The 27th Army (Russian: 27-я армия) was a field army of the Soviet Union's Red Army, which fought in World War II.

== First formation ==
The 27th Army was formed in May 1941, under the command of Major General Nikolai Berzarin. On 22 June 1941 it consisted of the 22nd and 24th Territorial Rifle Corps, the 16th and 67th Rifle Divisions, 3rd Separate Rifle Brigade, two artillery regiments, and two anti-tank regiments. It became part of the Northwestern Front on the outbreak of Operation Barbarossa, fighting in the Soviet defense of the Baltic, known in Soviet historiography as the Baltic Strategic Defensive Operation.

From June to October 1941 the 27th Army fought on the Dvina River, during the Staraya Russa Offensive, and at Kholm and Demyansk. By 1 November 1941 the army's forces had been reduced to the 23rd and 33rd Rifle Divisions, the 613th Artillery Regiment of the Reserve of the Supreme High Command (RVGK), the 28th Tank Division, and three Battalions of engineers.

In December 1941 the first formation of the army was renamed the 4th Shock Army.

== Second formation ==
The army reformed in May 1942, within the Northwestern Front, consisting of five rifle divisions. In April 1943 it was moved into Stavka reserve. From July 1943, it participated in many famous battles, assigned to the Steppe Front, then the Voronezh Front, in the Belgorod-Kharkov operation and the Bukrin bridgehead. From October 1943, it fought in the Kiev offensive (with 1st Ukrainian Front). Thereafter, assigned to the 2nd and 3rd Ukrainian Front, it was part of the Zhitomir–Berdichev Offensive, the Korsun–Shevchenkovsky Offensive, the Uman-Botosani Offensive, the Iassy-Kishinev Offensive, the Battle of Debrecen, and the Vienna Offensive.
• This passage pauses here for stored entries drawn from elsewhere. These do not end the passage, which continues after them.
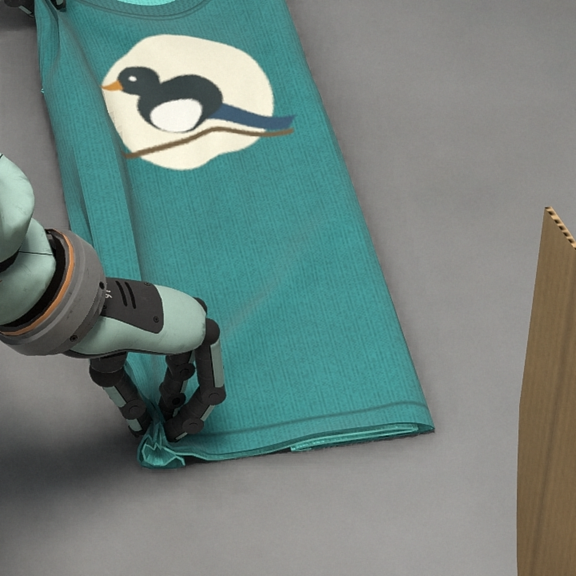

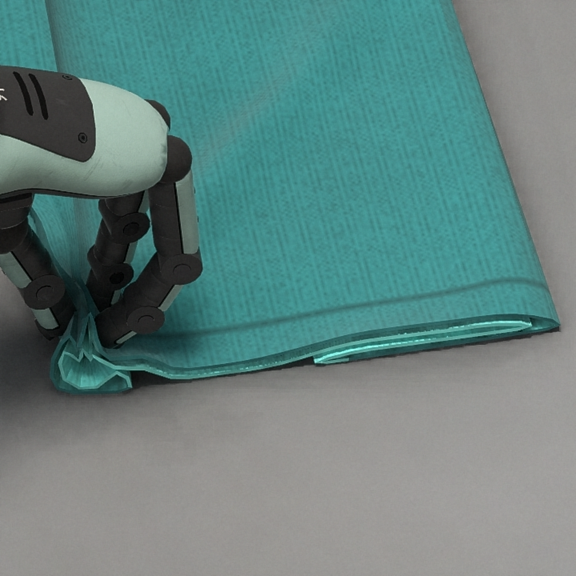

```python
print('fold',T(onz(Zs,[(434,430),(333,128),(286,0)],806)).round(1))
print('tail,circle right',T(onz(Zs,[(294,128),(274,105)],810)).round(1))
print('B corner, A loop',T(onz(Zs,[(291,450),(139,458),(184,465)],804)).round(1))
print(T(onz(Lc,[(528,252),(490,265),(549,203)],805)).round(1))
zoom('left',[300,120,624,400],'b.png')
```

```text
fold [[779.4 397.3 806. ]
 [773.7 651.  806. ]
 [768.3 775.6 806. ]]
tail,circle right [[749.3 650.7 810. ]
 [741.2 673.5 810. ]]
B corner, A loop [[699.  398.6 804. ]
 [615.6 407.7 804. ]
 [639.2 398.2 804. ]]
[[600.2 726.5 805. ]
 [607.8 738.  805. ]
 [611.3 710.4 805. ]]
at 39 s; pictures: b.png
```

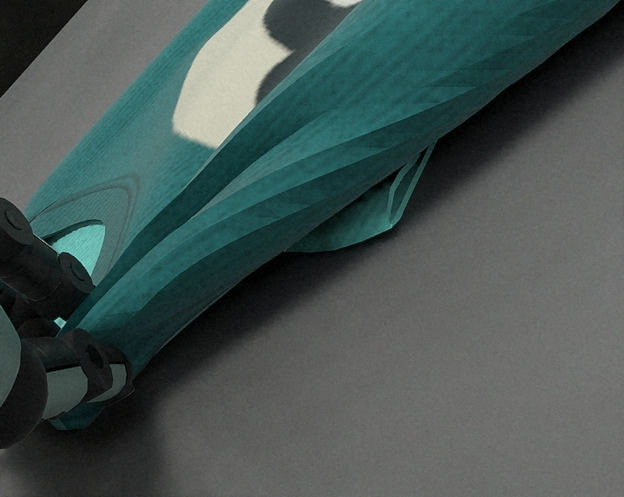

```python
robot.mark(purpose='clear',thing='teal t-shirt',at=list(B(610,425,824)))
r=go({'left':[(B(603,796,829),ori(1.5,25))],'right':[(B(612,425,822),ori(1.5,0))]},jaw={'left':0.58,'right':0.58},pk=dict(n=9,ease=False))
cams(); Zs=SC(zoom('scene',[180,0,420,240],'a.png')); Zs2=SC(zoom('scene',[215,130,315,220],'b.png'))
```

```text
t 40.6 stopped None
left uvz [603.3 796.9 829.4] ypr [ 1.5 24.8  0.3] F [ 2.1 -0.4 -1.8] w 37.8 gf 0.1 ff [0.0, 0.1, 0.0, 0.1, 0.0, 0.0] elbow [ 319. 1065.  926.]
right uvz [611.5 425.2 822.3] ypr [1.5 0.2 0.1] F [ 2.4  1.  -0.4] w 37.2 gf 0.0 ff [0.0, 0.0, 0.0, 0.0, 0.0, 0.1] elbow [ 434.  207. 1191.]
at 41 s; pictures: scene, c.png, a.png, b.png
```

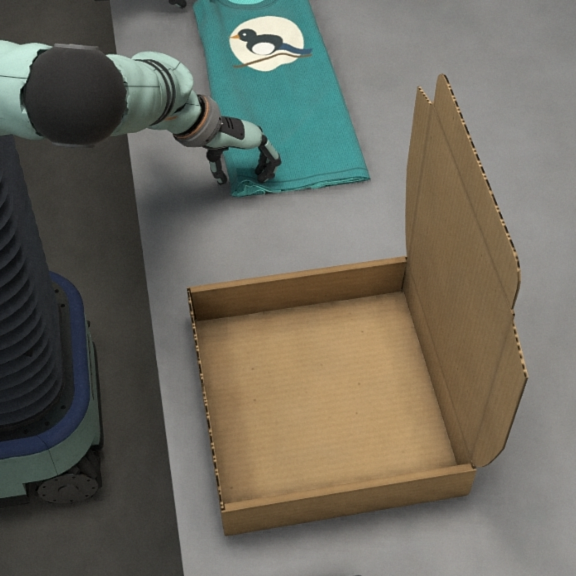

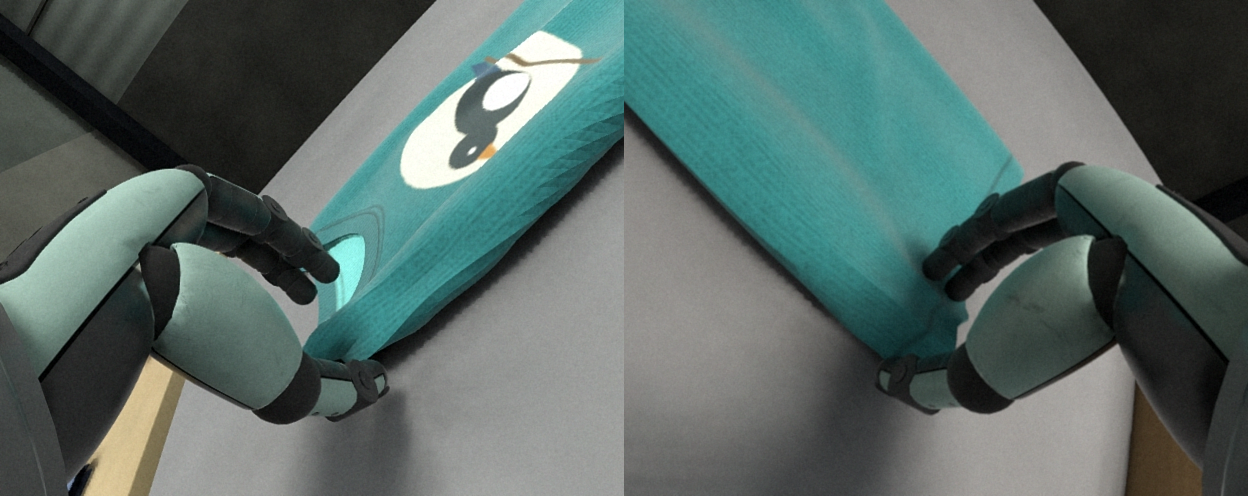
After the end of the war, it was ordered withdrawn to Romania by 20 August 1945, and concentrated in the areas of Brăila, Buzău, and Galați in eastern Romania. By November it included the 33rd (78th, 206th, and 337th Rifle Divisions) and the 37th Rifle Corps (163rd, 316th, and 320th Rifle Divisions), as well as the 35th Guards Rifle Corps (66th, 108th, and the 125th Guards Rifle Divisions). Shortly afterwards, the 27th Army was withdrawn to the Carpathian Military District. There, its headquarters was disbanded on 4 August 1946, and its three rifle corps were directly subordinated to the district headquarters.

== Commanders ==
- Major General Nikolai Berzarin (5 May – 25 December 1941)
- Major General Fyodor Ozerov (22 May 1942 – 29 January 1943)
- Lieutenant General Sergei Trofimenko (29 January 1943 – 9 July 1945), Colonel-General in September 1944
- Colonel General Ivan Boldin (9 July 1945 – 5 July 1946)

== Notes ==

=== Bibliography ===
- Glantz, David (2005). "Slaughterhouse: The Handbook of the Eastern Front"
- Feskov, V.I. (2013)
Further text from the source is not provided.